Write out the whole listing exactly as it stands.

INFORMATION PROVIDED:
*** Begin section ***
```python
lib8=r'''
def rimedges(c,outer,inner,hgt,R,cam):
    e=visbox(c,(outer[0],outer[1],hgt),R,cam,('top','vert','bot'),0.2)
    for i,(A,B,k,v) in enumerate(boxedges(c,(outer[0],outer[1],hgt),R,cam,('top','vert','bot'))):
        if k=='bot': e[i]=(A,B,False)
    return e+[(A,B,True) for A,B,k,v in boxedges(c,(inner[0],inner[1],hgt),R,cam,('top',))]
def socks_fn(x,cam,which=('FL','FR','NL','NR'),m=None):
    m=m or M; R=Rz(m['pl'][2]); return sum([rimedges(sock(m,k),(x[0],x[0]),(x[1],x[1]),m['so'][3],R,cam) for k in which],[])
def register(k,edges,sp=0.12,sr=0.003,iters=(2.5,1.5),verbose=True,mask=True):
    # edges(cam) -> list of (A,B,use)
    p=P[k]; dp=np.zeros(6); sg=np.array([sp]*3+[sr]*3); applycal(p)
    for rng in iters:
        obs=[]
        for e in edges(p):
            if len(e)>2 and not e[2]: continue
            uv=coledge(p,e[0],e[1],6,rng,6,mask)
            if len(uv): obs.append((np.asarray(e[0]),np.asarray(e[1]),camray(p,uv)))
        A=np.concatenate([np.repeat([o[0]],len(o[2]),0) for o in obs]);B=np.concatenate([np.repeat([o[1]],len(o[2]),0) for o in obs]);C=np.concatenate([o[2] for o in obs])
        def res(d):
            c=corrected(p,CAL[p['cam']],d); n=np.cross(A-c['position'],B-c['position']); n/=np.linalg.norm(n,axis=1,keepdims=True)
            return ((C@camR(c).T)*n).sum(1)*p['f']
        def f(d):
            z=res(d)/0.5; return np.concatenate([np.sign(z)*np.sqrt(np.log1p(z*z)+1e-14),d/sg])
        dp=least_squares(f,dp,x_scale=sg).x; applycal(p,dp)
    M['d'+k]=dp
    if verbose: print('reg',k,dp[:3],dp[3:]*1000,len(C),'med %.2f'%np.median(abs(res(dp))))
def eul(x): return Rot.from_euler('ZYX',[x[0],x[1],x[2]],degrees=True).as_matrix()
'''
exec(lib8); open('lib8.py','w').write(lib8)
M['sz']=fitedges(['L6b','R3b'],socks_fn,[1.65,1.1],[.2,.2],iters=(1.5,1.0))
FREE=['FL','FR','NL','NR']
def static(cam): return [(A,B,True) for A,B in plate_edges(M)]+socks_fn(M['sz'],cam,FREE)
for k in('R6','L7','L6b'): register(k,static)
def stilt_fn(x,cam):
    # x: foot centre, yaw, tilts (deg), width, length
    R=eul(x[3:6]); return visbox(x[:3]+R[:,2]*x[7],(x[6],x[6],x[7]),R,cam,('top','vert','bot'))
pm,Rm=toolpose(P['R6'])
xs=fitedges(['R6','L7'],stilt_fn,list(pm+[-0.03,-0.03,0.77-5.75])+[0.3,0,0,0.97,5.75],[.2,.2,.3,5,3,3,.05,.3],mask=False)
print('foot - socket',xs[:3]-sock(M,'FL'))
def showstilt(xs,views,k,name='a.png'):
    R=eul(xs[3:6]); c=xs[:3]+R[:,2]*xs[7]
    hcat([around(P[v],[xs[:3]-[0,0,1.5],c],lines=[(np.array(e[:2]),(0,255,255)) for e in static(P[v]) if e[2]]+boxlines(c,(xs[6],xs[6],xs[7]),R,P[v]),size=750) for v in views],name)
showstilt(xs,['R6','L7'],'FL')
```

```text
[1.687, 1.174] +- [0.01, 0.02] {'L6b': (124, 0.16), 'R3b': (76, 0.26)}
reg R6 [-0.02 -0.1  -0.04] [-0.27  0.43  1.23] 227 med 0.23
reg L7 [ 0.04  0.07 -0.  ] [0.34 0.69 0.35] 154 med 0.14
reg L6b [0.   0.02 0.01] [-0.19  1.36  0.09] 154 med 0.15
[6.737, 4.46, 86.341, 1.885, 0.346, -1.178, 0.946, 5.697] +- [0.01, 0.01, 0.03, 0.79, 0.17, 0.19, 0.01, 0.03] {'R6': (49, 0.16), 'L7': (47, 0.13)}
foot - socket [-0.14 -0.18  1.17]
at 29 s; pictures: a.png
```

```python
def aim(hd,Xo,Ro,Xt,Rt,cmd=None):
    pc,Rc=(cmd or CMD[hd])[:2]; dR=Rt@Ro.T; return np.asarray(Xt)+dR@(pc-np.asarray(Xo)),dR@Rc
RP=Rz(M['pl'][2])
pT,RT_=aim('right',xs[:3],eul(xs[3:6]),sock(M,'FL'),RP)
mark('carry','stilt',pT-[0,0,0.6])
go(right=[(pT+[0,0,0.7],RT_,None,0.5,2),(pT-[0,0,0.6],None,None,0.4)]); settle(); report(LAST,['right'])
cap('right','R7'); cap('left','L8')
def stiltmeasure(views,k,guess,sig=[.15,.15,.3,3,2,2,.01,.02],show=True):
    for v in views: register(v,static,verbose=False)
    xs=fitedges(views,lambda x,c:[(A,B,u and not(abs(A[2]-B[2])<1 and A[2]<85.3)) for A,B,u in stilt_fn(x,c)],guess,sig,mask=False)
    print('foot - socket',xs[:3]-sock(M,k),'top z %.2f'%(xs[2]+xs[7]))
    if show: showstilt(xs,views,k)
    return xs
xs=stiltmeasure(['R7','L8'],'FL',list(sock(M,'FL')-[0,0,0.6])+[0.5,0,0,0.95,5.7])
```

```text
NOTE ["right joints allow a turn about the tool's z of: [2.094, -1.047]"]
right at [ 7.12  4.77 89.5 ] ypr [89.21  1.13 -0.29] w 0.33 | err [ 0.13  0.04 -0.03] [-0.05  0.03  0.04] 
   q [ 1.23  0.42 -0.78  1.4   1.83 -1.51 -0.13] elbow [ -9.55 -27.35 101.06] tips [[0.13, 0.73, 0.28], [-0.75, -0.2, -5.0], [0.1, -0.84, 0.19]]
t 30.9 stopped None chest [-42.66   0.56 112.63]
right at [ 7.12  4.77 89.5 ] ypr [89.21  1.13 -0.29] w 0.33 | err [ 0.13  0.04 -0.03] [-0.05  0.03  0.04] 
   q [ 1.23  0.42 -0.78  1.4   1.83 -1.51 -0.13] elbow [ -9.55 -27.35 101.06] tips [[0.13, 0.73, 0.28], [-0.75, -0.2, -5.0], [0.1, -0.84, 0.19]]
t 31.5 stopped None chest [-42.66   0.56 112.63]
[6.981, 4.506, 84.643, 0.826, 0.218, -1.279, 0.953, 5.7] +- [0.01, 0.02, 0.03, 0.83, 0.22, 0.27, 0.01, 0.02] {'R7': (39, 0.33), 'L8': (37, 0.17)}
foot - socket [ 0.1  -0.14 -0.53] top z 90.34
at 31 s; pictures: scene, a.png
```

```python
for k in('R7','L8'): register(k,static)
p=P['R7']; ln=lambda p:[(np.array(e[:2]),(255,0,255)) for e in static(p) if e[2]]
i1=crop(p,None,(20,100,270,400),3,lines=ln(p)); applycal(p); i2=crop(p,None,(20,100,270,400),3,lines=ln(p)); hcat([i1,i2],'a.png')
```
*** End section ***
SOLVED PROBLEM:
```python
lib8=r'''
def rimedges(c,outer,inner,hgt,R,cam):
    e=visbox(c,(outer[0],outer[1],hgt),R,cam,('top','vert','bot'),0.2)
    for i,(A,B,k,v) in enumerate(boxedges(c,(outer[0],outer[1],hgt),R,cam,('top','vert','bot'))):
        if k=='bot': e[i]=(A,B,False)
    return e+[(A,B,True) for A,B,k,v in boxedges(c,(inner[0],inner[1],hgt),R,cam,('top',))]
def socks_fn(x,cam,which=('FL','FR','NL','NR'),m=None):
    m=m or M; R=Rz(m['pl'][2]); return sum([rimedges(sock(m,k),(x[0],x[0]),(x[1],x[1]),m['so'][3],R,cam) for k in which],[])
def register(k,edges,sp=0.12,sr=0.003,iters=(2.5,1.5),verbose=True,mask=True):
    # edges(cam) -> list of (A,B,use)
    p=P[k]; dp=np.zeros(6); sg=np.array([sp]*3+[sr]*3); applycal(p)
    for rng in iters:
        obs=[]
        for e in edges(p):
            if len(e)>2 and not e[2]: continue
            uv=coledge(p,e[0],e[1],6,rng,6,mask)
            if len(uv): obs.append((np.asarray(e[0]),np.asarray(e[1]),camray(p,uv)))
        A=np.concatenate([np.repeat([o[0]],len(o[2]),0) for o in obs]);B=np.concatenate([np.repeat([o[1]],len(o[2]),0) for o in obs]);C=np.concatenate([o[2] for o in obs])
        def res(d):
            c=corrected(p,CAL[p['cam']],d); n=np.cross(A-c['position'],B-c['position']); n/=np.linalg.norm(n,axis=1,keepdims=True)
            return ((C@camR(c).T)*n).sum(1)*p['f']
        def f(d):
            z=res(d)/0.5; return np.concatenate([np.sign(z)*np.sqrt(np.log1p(z*z)+1e-14),d/sg])
        dp=least_squares(f,dp,x_scale=sg).x; applycal(p,dp)
    M['d'+k]=dp
    if verbose: print('reg',k,dp[:3],dp[3:]*1000,len(C),'med %.2f'%np.median(abs(res(dp))))
def eul(x): return Rot.from_euler('ZYX',[x[0],x[1],x[2]],degrees=True).as_matrix()
'''
exec(lib8); open('lib8.py','w').write(lib8)
M['sz']=fitedges(['L6b','R3b'],socks_fn,[1.65,1.1],[.2,.2],iters=(1.5,1.0))
FREE=['FL','FR','NL','NR']
def static(cam): return [(A,B,True) for A,B in plate_edges(M)]+socks_fn(M['sz'],cam,FREE)
for k in('R6','L7','L6b'): register(k,static)
def stilt_fn(x,cam):
    # x: foot centre, yaw, tilts (deg), width, length
    R=eul(x[3:6]); return visbox(x[:3]+R[:,2]*x[7],(x[6],x[6],x[7]),R,cam,('top','vert','bot'))
pm,Rm=toolpose(P['R6'])
xs=fitedges(['R6','L7'],stilt_fn,list(pm+[-0.03,-0.03,0.77-5.75])+[0.3,0,0,0.97,5.75],[.2,.2,.3,5,3,3,.05,.3],mask=False)
print('foot - socket',xs[:3]-sock(M,'FL'))
def showstilt(xs,views,k,name='a.png'):
    R=eul(xs[3:6]); c=xs[:3]+R[:,2]*xs[7]
    hcat([around(P[v],[xs[:3]-[0,0,1.5],c],lines=[(np.array(e[:2]),(0,255,255)) for e in static(P[v]) if e[2]]+boxlines(c,(xs[6],xs[6],xs[7]),R,P[v]),size=750) for v in views],name)
showstilt(xs,['R6','L7'],'FL')
```

```text
[1.687, 1.174] +- [0.01, 0.02] {'L6b': (124, 0.16), 'R3b': (76, 0.26)}
reg R6 [-0.02 -0.1  -0.04] [-0.27  0.43  1.23] 227 med 0.23
reg L7 [ 0.04  0.07 -0.  ] [0.34 0.69 0.35] 154 med 0.14
reg L6b [0.   0.02 0.01] [-0.19  1.36  0.09] 154 med 0.15
[6.737, 4.46, 86.341, 1.885, 0.346, -1.178, 0.946, 5.697] +- [0.01, 0.01, 0.03, 0.79, 0.17, 0.19, 0.01, 0.03] {'R6': (49, 0.16), 'L7': (47, 0.13)}
foot - socket [-0.14 -0.18  1.17]
at 29 s; pictures: a.png
```

```python
def aim(hd,Xo,Ro,Xt,Rt,cmd=None):
    pc,Rc=(cmd or CMD[hd])[:2]; dR=Rt@Ro.T; return np.asarray(Xt)+dR@(pc-np.asarray(Xo)),dR@Rc
RP=Rz(M['pl'][2])
pT,RT_=aim('right',xs[:3],eul(xs[3:6]),sock(M,'FL'),RP)
mark('carry','stilt',pT-[0,0,0.6])
go(right=[(pT+[0,0,0.7],RT_,None,0.5,2),(pT-[0,0,0.6],None,None,0.4)]); settle(); report(LAST,['right'])
cap('right','R7'); cap('left','L8')
def stiltmeasure(views,k,guess,sig=[.15,.15,.3,3,2,2,.01,.02],show=True):
    for v in views: register(v,static,verbose=False)
    xs=fitedges(views,lambda x,c:[(A,B,u and not(abs(A[2]-B[2])<1 and A[2]<85.3)) for A,B,u in stilt_fn(x,c)],guess,sig,mask=False)
    print('foot - socket',xs[:3]-sock(M,k),'top z %.2f'%(xs[2]+xs[7]))
    if show: showstilt(xs,views,k)
    return xs
xs=stiltmeasure(['R7','L8'],'FL',list(sock(M,'FL')-[0,0,0.6])+[0.5,0,0,0.95,5.7])
```

```text
NOTE ["right joints allow a turn about the tool's z of: [2.094, -1.047]"]
right at [ 7.12  4.77 89.5 ] ypr [89.21  1.13 -0.29] w 0.33 | err [ 0.13  0.04 -0.03] [-0.05  0.03  0.04] 
   q [ 1.23  0.42 -0.78  1.4   1.83 -1.51 -0.13] elbow [ -9.55 -27.35 101.06] tips [[0.13, 0.73, 0.28], [-0.75, -0.2, -5.0], [0.1, -0.84, 0.19]]
t 30.9 stopped None chest [-42.66   0.56 112.63]
right at [ 7.12  4.77 89.5 ] ypr [89.21  1.13 -0.29] w 0.33 | err [ 0.13  0.04 -0.03] [-0.05  0.03  0.04] 
   q [ 1.23  0.42 -0.78  1.4   1.83 -1.51 -0.13] elbow [ -9.55 -27.35 101.06] tips [[0.13, 0.73, 0.28], [-0.75, -0.2, -5.0], [0.1, -0.84, 0.19]]
t 31.5 stopped None chest [-42.66   0.56 112.63]
[6.981, 4.506, 84.643, 0.826, 0.218, -1.279, 0.953, 5.7] +- [0.01, 0.02, 0.03, 0.83, 0.22, 0.27, 0.01, 0.02] {'R7': (39, 0.33), 'L8': (37, 0.17)}
foot - socket [ 0.1  -0.14 -0.53] top z 90.34
at 31 s; pictures: scene, a.png
```

```python
for k in('R7','L8'): register(k,static)
p=P['R7']; ln=lambda p:[(np.array(e[:2]),(255,0,255)) for e in static(p) if e[2]]
i1=crop(p,None,(20,100,270,400),3,lines=ln(p)); applycal(p); i2=crop(p,None,(20,100,270,400),3,lines=ln(p)); hcat([i1,i2],'a.png')
```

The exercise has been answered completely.